Le festività nel calendario 1993

(Giorni festivi, generalmente non lavorativi)

01/01/1993  Capodanno
06/01/1993  Epifania
11/04/1993  Pasqua
12/04/1993  Lunedì dell'Angelo
25/04/1993  Festa della Liberazione
01/05/1993  Festa dei lavoratori
15/08/1993  Ferragosto
04/10/1993  San Francesco
01/11/1993  Ognissanti
08/12/1993  Immacolata Concezione
25/12/1993  Natale
26/12/1993  Santo Stefano

Ricorrenze religiose nell'anno 1993

(Generalmente non festive)

02/02/1993  Candelora
07/02/1993  Inizio del Carnevale
23/02/1993  Martedì Grasso, Fine Carnevale
24/02/1993  Mercoledì delle Ceneri, Inizio Quaresima
28/02/1993  I Domenica di Quaresima
07/03/1993  II Domenica di Quaresima
14/03/1993  III Domenica di Quaresima
19/03/1993  San Giuseppe, Festa del papà
21/03/1993  IV Domenica di Quaresima
28/03/1993  V Domenica di Quaresima
04/04/1993  Domenica delle Palme
08/04/1993  Giovedì Santo
20/05/1993  Ascensione
30/05/1993  Pentecoste
13/06/1993  Corpus Domini
29/06/1993  Santi Pietro e Paolo
02/11/1993  Commemorazione dei Defunti

Il calendario 1993 in pillole

Nel calendario 1993 erano presenti 7 giorni festivi infrasettimanali così distribuiti:

2 Lunedì festivi: Lunedì dell'Angelo (12/04/1993), Ognissanti (01/11/1993);
2 Mercoledì festivi: Epifania (06/01/1993), Immacolata Concezione (08/12/1993);
1 solo Venerdì festivo: Capodanno (01/01/1993);
2 Sabati festivi: Festa dei lavoratori (01/05/1993), Natale (25/12/1993).

Cadevano invece di Domenica 3 festività: Festa della Liberazione (25/04/1993), Ferragosto (15/08/1993), Santo Stefano (26/12/1993).
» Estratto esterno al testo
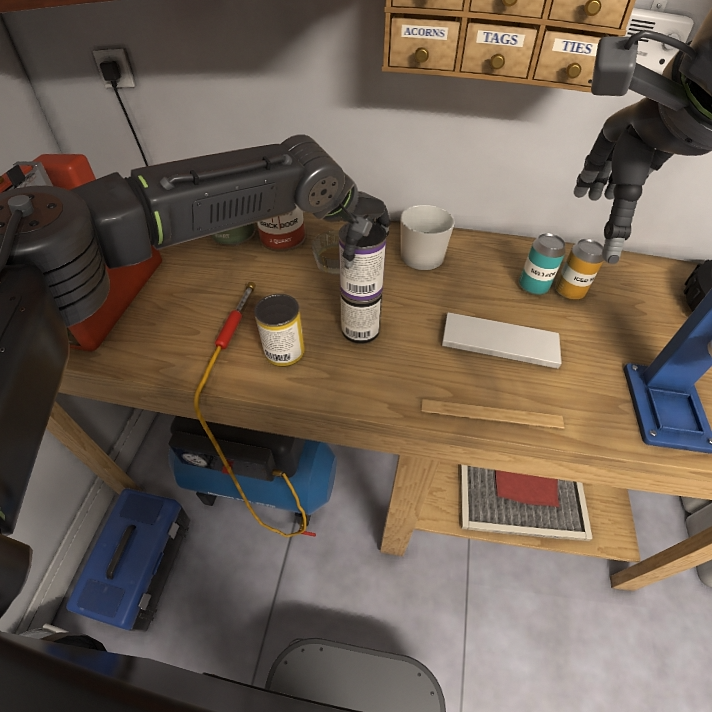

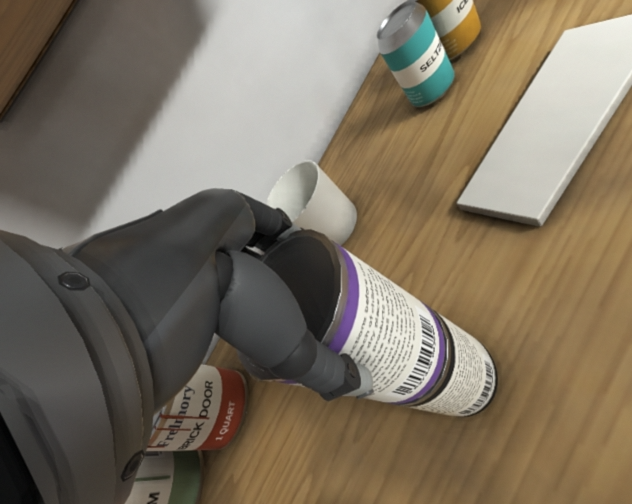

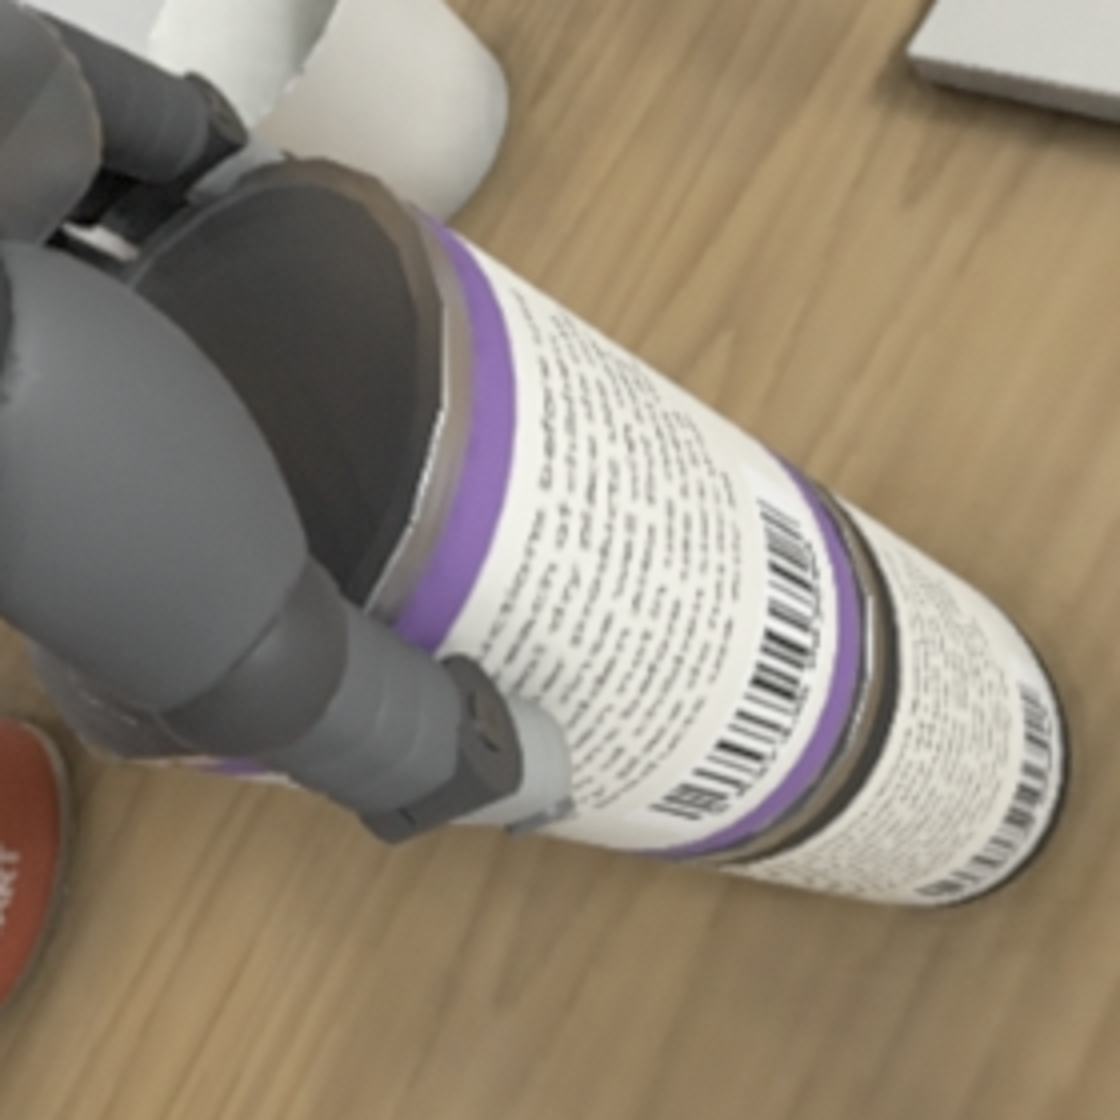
Il Carnevale 1993 è iniziato Domenica 07/02/1993 ed è terminato Martedì 23/02/1993 (Martedì Grasso, ultimo giorno di Carnevale).

Pasqua 1993 è stata Domenica 11/04/1993.

Cenni sulle festività italiane del 1993

La Festa della Liberazione, o Anniversario della Liberazione dell’Italia o 25 Aprile, fu celebrata per la prima volta nel 1946. Fu istituzionalizzata quale festa nazionale nel 1949.

La Festa dei Lavoratori, celebrata il 1° Maggio, fu istituita in Italia nel 1891.
Nel periodo compreso tra il 1924 e il 1944, durante il regime fascista, fu anticipata al 21 Aprile in concomitanza del “Natale di Roma”, dichiarato ufficialmente giorno festivo, assumendo la denominazione "Natale di Roma – Festa del lavoro".
Nel 1945 fu ripristinata la data originale del 1° Maggio, mantenendo lo status di festività, mentre il 21 Aprile rimase come festività solo per la città di Roma.

La Festa della Repubblica fu celebrata per la prima volta il 2 giugno 1947. Venne dichiarata festa nazionale nel 1949.
Tuttavia, a causa della grave crisi economica che affliggeva l’Italia, nel 1977 venne soppressa e la sua celebrazione fu spostata alla prima domenica di giugno, perdendo quindi lo status di festività nazionale e di giorno festivo sul calendario.
E’ stata di nuovo riportata alla sua data originale nel 2001, per volere dell’allora Presidente della Repubblica Carlo Azelio Ciampi, ritornando ad essere giorno festivo a tutti gli effetti.